Dataset Card for wiki-paragraphs

Table of Contents

Dataset Description

Dataset Summary

The wiki-paragraphs dataset is constructed by automatically sampling two paragraphs from a Wikipedia article. If they are from the same section, they will be considered a "semantic match", otherwise as "dissimilar". Dissimilar paragraphs can in theory also be sampled from other documents, but have not shown any improvement in the particular evaluation of the linked work.
The alignment is in no way meant as an accurate depiction of similarity, but allows to quickly mine large amounts of samples.

Supported Tasks and Leaderboards

The dataset can be used for "same-section classification", which is a binary classification task (either two sentences/paragraphs belong to the same section or not). This can be combined with document-level coherency measures, where we can check how many misclassifications appear within a single document. Please refer to our paper for more details.

Languages

The data was extracted from English Wikipedia, therefore predominantly in English.

Dataset Structure

Data Instances

A single instance contains three attributes:

{
  "sentence1": "<Sentence from the first paragraph>",
  "sentence2": "<Sentence from the second paragraph>",
  "label": 0/1 # 1 indicates two belong to the same section
}

Data Fields

  • sentence1: String containing the first paragraph
  • sentence2: String containing the second paragraph
  • label: Integer, either 0 or 1. Indicates whether two paragraphs belong to the same section (1) or come from different sections (0)

Data Splits

We provide train, validation and test splits, which were split as 80/10/10 from a randomly shuffled original data source. In total, we provide 25375583 training pairs, as well as 3163685 validation and test instances, respectively.

Dataset Creation

Curation Rationale

The original idea was applied to self-segmentation of Terms of Service documents. Given that these are of domain-specific nature, we wanted to provide a more generally applicable model trained on Wikipedia data.
It is meant as a cheap-to-acquire pre-training strategy for large-scale experimentation with semantic similarity for long texts (paragraph-level). Based on our experiments, it is not necessarily sufficient by itself to replace traditional hand-labeled semantic similarity datasets.

Source Data

Initial Data Collection and Normalization

The data was collected based on the articles considered in the Wiki-727k dataset by Koshorek et al. The dump of their dataset can be found through the respective Github repository. Note that we did not use the pre-processed data, but rather only information on the considered articles, which were re-acquired from Wikipedia at a more recent state. This is due to the fact that paragraph information was not retained by the original Wiki-727k authors. We did not verify the particular focus of considered pages.

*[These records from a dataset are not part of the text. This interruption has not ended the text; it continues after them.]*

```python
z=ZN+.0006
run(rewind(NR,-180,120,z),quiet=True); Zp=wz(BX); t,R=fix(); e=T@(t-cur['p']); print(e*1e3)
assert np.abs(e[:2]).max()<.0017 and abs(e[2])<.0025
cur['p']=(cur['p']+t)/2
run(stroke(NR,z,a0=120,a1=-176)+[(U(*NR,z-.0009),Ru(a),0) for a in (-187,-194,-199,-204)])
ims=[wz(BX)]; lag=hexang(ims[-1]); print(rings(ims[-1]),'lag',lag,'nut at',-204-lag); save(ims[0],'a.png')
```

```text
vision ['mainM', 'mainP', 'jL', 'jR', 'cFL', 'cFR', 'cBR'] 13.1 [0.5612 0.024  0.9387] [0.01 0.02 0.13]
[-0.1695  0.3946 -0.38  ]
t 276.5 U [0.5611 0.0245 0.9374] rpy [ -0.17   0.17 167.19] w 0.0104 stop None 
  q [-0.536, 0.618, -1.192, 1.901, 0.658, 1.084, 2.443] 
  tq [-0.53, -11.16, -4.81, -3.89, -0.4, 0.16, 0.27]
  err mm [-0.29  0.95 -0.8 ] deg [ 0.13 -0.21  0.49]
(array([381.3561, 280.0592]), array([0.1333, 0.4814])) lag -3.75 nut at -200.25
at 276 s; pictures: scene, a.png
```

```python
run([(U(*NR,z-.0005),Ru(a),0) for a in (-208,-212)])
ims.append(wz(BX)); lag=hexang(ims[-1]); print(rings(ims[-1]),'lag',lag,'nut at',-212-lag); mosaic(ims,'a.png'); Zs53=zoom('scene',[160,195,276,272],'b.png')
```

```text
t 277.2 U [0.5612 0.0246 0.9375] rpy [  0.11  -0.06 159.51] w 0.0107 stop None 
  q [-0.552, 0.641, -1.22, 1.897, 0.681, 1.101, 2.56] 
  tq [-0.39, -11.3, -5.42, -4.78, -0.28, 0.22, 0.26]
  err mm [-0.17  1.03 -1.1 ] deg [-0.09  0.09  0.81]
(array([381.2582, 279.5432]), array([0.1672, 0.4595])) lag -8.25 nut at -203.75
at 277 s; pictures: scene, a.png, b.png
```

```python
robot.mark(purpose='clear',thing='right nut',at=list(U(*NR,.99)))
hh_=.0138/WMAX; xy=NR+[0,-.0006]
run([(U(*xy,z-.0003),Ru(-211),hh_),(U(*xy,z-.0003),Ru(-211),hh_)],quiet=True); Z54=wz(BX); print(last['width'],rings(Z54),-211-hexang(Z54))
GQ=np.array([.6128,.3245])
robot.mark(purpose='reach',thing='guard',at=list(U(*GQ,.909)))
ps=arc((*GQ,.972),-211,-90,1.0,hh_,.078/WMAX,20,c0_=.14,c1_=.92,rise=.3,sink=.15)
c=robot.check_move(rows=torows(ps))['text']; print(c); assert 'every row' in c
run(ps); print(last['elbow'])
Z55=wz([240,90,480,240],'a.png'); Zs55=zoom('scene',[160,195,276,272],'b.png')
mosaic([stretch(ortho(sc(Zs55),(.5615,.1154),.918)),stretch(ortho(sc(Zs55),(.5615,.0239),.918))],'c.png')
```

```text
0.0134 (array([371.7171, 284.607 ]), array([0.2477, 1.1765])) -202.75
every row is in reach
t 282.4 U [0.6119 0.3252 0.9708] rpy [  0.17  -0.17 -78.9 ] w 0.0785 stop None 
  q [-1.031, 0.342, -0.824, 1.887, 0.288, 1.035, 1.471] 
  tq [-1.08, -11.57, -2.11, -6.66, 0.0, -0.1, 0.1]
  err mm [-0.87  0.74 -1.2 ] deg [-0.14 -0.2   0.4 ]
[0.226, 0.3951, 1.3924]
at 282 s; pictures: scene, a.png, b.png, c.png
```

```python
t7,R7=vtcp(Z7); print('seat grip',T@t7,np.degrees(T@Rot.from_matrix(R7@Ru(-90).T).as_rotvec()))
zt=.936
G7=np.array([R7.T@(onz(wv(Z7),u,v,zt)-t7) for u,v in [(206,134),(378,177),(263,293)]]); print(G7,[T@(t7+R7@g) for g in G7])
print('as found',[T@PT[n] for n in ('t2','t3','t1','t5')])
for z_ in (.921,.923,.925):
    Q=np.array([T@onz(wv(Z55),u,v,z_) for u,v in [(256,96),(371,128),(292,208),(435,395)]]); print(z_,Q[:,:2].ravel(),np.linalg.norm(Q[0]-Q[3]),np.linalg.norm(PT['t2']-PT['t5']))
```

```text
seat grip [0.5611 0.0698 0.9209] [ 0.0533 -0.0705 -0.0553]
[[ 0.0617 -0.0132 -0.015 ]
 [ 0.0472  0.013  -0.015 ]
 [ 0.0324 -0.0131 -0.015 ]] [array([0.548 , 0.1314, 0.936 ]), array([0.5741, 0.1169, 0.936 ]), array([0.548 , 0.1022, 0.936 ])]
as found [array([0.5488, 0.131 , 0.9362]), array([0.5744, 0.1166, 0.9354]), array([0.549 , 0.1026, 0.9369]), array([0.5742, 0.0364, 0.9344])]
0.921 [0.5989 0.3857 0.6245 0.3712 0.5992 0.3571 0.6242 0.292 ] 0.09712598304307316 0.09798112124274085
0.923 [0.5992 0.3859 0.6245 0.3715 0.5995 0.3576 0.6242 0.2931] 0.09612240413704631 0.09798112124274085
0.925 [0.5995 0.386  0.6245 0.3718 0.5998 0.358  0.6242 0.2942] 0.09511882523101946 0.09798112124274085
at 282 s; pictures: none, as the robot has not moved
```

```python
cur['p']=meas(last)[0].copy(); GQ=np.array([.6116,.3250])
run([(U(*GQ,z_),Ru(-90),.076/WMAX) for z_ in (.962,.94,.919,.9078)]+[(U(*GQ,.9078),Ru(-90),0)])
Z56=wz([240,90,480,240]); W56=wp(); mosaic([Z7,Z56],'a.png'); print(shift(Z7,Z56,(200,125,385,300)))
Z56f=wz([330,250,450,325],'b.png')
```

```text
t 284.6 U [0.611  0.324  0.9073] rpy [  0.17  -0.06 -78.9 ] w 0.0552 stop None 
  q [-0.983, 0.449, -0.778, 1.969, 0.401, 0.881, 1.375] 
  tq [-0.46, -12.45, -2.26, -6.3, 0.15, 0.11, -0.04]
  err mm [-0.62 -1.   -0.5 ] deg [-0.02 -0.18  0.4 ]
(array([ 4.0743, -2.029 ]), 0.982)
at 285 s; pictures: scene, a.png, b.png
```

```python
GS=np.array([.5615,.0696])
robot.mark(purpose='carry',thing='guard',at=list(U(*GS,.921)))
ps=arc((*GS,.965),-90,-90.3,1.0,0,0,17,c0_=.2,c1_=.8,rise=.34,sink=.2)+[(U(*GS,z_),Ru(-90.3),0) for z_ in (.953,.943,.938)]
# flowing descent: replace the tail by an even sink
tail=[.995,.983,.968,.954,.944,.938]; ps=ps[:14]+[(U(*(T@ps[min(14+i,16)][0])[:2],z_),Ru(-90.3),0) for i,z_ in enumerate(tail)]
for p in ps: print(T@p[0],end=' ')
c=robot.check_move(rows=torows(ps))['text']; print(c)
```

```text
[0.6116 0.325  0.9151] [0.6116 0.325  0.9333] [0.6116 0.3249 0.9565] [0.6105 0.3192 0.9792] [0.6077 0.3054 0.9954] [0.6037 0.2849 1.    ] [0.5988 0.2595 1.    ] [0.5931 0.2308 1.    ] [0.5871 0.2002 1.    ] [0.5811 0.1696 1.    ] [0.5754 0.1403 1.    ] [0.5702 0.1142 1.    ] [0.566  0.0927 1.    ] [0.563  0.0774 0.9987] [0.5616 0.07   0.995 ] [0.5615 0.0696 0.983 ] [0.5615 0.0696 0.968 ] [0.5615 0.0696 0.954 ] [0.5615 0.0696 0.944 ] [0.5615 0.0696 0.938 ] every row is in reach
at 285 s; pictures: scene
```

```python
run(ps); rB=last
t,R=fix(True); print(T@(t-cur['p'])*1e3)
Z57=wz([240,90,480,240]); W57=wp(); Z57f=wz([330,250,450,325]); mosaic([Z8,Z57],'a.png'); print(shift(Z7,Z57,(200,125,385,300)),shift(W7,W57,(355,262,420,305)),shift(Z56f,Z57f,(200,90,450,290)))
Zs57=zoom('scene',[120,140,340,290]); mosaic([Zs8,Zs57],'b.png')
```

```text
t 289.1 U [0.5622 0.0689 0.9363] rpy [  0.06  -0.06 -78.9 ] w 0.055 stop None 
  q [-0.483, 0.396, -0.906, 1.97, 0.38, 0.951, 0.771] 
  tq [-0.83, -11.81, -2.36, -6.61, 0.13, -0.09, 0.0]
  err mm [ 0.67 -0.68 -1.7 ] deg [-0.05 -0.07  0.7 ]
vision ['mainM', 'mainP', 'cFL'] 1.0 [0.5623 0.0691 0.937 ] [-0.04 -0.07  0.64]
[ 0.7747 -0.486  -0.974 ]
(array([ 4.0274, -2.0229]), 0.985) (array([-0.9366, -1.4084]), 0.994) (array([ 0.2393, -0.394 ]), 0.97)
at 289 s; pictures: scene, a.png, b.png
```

Who are the source language producers?

We do not have any further information on the contributors; these are volunteers contributing to en.wikipedia.org.

Annotations

Annotation process

No manual annotation was added to the dataset. We automatically sampled two sections from within the same article; if these belong to the same section, they were assigned a label indicating the "similarity" (1), otherwise the label indicates that they are not belonging to the same section (0). We sample three positive and three negative samples per section, per article.

Who are the annotators?

No annotators were involved in the process.

Personal and Sensitive Information

We did not modify the original Wikipedia text in any way. Given that personal information, such as dates of birth (e.g., for a person of interest) may be on Wikipedia, this information is also considered in our dataset.

Considerations for Using the Data

Social Impact of Dataset

The purpose of the dataset is to serve as a pre-training addition for semantic similarity learning.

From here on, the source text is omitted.